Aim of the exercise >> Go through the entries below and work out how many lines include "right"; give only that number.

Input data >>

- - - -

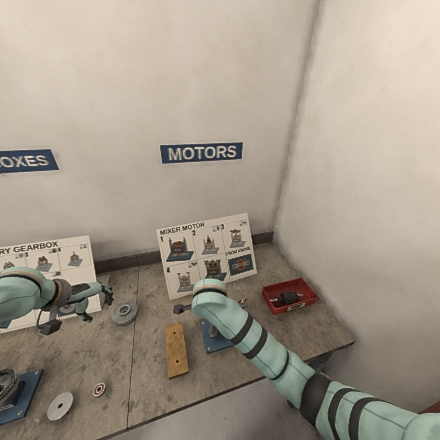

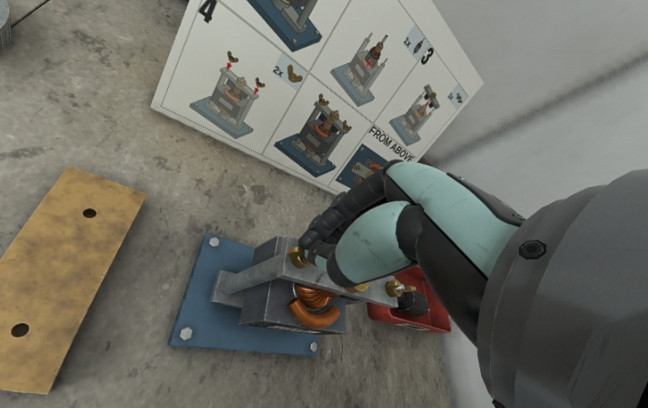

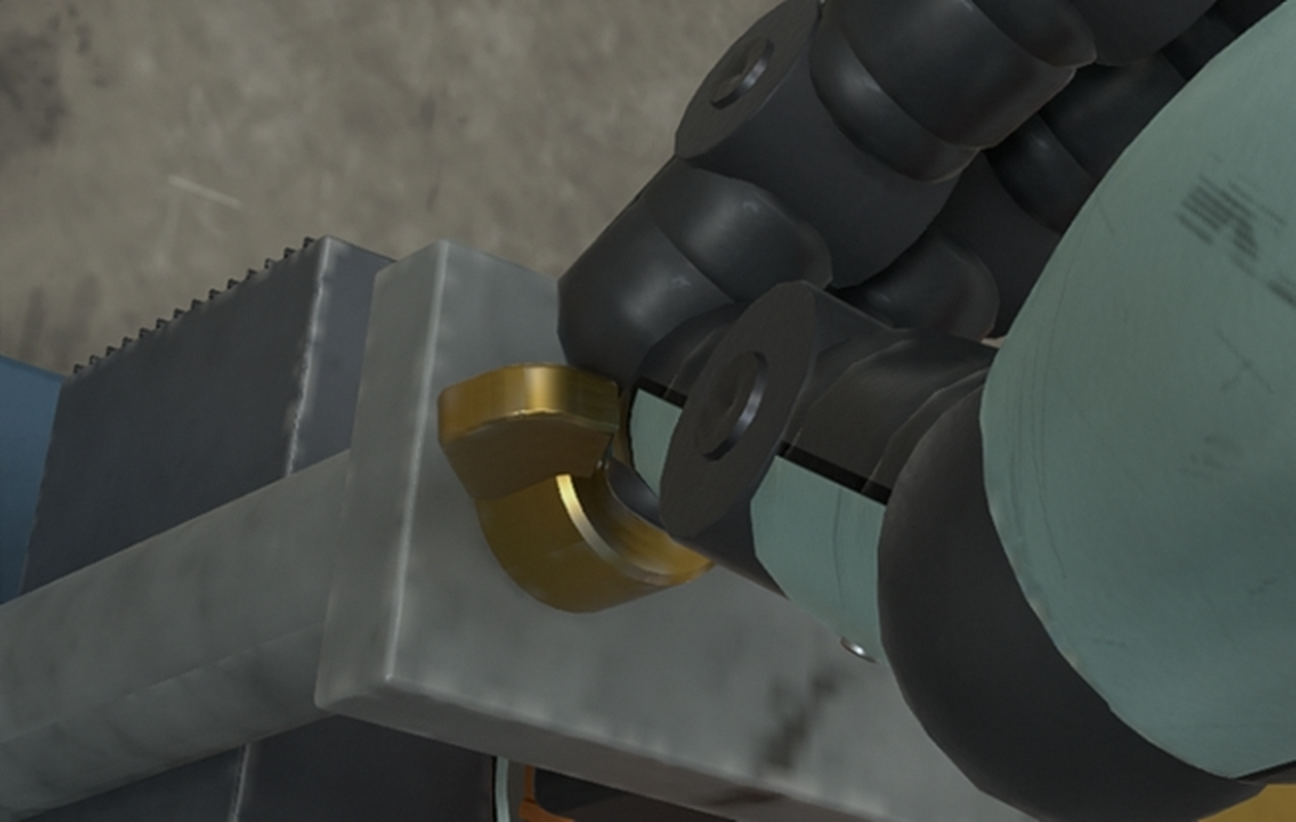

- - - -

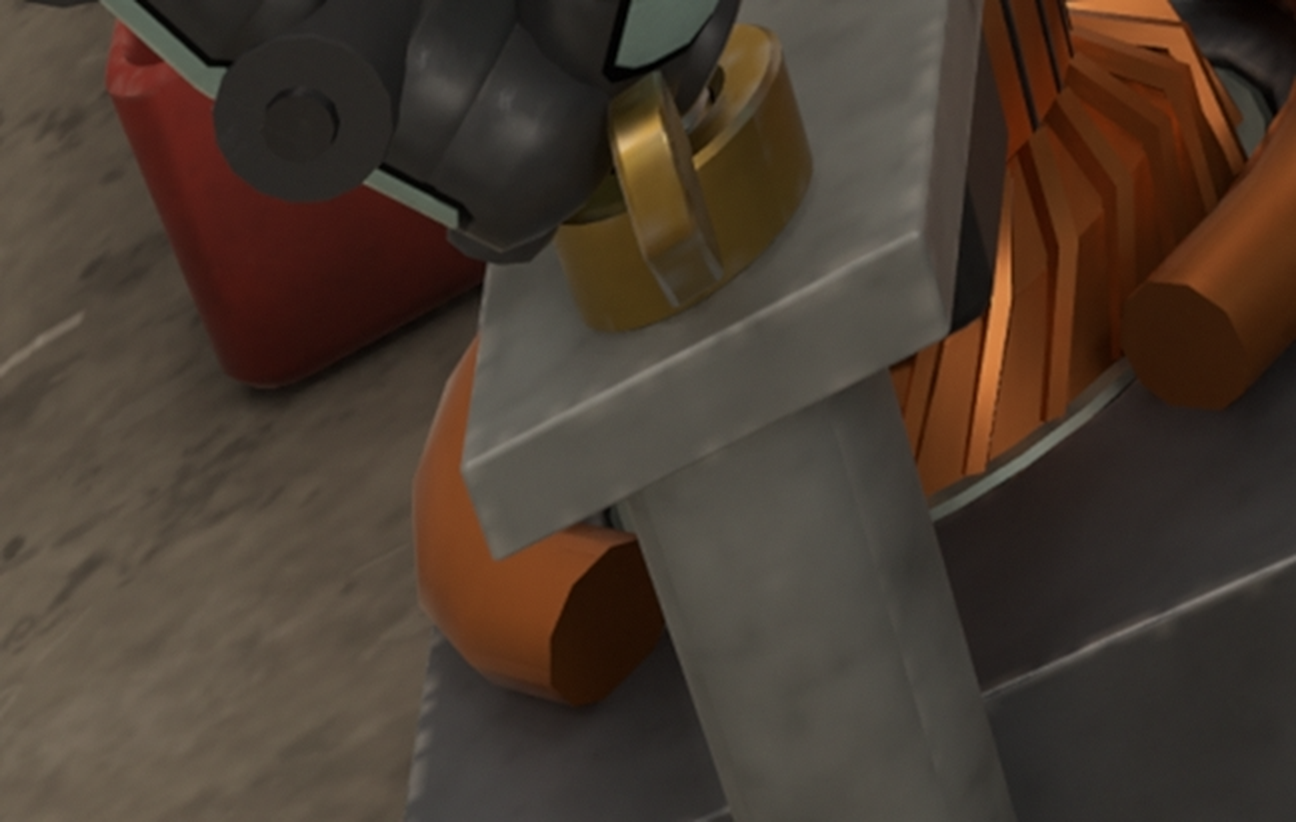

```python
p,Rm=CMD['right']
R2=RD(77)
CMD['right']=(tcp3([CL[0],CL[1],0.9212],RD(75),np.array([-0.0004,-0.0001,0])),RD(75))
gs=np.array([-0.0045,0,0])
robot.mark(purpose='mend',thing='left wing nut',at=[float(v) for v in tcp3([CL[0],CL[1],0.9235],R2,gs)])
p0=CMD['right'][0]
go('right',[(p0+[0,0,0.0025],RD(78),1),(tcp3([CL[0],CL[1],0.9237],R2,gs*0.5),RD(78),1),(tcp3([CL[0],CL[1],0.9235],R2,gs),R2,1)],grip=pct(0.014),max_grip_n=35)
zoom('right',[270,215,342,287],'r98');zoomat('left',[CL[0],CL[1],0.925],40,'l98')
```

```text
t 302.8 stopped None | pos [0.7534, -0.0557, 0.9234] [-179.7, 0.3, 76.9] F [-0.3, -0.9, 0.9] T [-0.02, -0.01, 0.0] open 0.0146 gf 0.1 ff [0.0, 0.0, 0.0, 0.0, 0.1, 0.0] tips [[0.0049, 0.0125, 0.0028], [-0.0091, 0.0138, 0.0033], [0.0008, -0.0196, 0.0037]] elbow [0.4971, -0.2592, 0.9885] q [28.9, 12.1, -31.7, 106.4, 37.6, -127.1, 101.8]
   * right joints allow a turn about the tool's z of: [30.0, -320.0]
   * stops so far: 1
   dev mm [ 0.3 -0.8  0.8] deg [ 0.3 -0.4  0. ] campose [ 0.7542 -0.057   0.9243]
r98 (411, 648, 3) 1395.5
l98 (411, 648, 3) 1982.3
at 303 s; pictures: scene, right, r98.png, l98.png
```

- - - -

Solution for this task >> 7